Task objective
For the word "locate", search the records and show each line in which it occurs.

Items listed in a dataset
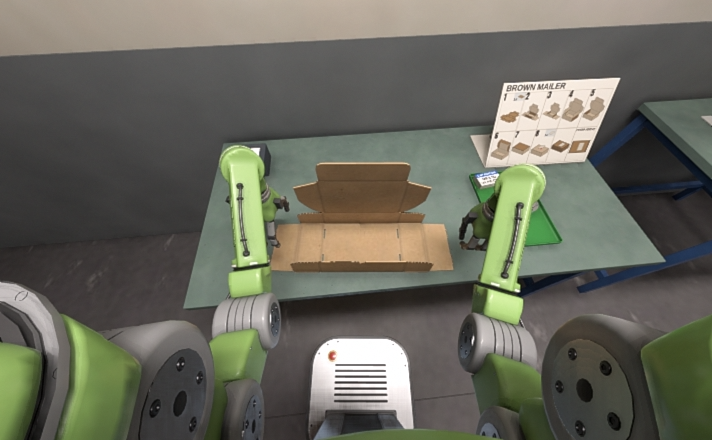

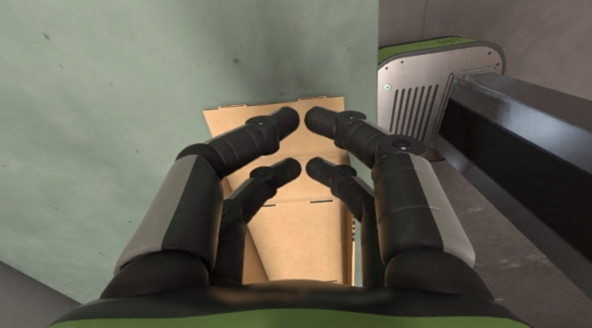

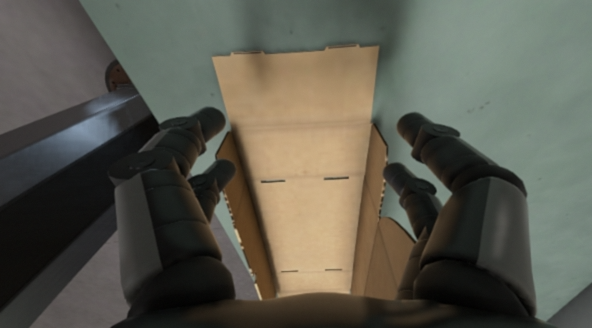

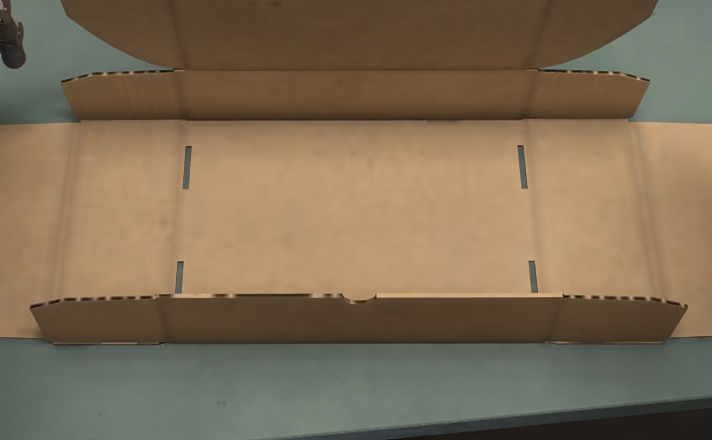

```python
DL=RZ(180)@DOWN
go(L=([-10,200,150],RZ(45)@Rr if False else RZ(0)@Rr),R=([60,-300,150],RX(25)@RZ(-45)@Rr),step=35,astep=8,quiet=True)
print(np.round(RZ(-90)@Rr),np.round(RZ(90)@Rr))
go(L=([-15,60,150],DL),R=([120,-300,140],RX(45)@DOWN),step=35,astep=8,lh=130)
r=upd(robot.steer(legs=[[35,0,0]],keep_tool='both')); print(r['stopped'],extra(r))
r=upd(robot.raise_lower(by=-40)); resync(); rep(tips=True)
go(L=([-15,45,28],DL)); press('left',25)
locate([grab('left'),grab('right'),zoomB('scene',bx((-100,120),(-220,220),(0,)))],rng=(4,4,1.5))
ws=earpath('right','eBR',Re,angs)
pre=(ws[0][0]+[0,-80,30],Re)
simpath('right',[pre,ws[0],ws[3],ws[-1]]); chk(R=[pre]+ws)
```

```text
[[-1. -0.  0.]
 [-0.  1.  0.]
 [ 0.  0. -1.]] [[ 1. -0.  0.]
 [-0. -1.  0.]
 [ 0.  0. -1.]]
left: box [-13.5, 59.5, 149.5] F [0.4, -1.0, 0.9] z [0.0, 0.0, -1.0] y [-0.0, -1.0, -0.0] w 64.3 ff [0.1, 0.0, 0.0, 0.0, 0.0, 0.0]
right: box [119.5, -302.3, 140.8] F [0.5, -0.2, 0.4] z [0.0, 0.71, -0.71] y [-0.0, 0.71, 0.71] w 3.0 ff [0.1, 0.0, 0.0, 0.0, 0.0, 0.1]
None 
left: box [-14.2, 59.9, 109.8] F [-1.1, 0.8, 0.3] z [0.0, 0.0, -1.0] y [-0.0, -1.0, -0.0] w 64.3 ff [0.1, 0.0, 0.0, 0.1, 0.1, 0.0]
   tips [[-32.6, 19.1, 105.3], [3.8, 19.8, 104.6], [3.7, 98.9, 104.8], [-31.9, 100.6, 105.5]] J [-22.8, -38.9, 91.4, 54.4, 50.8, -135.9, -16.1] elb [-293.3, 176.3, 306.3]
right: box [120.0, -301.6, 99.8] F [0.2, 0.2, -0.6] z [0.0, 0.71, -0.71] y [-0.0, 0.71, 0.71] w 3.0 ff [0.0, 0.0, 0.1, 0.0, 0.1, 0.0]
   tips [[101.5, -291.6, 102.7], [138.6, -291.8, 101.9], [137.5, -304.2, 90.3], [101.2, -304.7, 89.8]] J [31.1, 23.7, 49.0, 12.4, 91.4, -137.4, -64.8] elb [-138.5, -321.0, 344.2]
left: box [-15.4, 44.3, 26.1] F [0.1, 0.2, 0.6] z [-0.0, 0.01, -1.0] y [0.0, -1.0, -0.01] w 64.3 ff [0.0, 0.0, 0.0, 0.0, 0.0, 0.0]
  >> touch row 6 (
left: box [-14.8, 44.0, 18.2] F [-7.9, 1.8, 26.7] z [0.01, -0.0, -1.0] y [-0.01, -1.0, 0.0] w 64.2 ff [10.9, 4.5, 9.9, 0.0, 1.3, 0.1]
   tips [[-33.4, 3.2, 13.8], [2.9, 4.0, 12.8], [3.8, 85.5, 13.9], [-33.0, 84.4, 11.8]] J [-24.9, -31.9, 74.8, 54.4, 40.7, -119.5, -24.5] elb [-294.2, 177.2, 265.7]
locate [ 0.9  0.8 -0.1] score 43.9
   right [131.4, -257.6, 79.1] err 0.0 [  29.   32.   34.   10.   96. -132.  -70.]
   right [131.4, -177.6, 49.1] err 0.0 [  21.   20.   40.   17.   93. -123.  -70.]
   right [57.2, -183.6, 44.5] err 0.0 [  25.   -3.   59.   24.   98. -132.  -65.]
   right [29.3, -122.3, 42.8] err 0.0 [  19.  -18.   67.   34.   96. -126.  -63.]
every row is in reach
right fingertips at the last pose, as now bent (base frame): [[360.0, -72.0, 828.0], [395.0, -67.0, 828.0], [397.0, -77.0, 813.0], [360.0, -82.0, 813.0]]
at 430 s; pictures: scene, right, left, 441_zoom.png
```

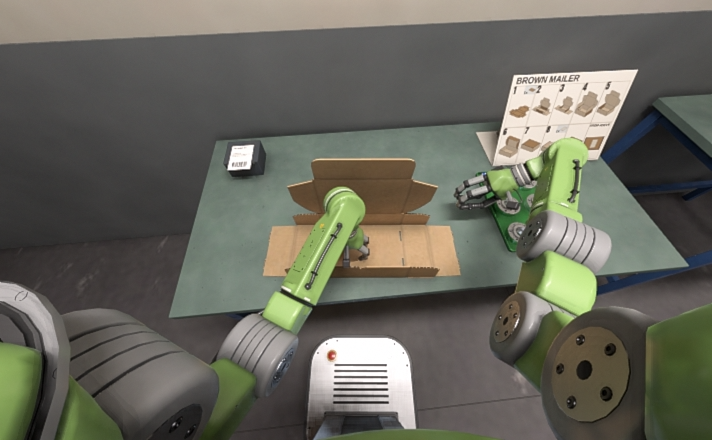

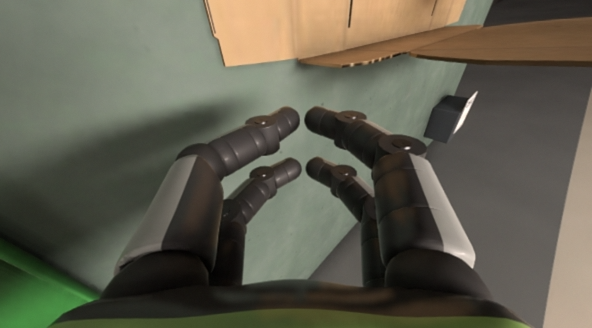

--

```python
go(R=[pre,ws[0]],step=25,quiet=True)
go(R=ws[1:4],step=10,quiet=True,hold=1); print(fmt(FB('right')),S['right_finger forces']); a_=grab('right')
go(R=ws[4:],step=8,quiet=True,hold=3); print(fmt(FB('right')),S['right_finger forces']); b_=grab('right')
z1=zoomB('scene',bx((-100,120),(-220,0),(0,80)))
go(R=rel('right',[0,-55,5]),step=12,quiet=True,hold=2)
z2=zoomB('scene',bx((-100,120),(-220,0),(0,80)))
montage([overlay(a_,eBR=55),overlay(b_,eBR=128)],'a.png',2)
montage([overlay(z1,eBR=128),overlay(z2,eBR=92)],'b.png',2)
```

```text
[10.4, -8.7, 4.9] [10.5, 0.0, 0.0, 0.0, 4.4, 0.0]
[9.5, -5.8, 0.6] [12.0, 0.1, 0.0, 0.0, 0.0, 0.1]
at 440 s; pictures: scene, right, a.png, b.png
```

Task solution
locate([grab('left'),grab('right'),zoomB('scene',bx((-100,120),(-220,220),(0,)))],rng=(4,4,1.5))
locate [ 0.9  0.8 -0.1] score 43.9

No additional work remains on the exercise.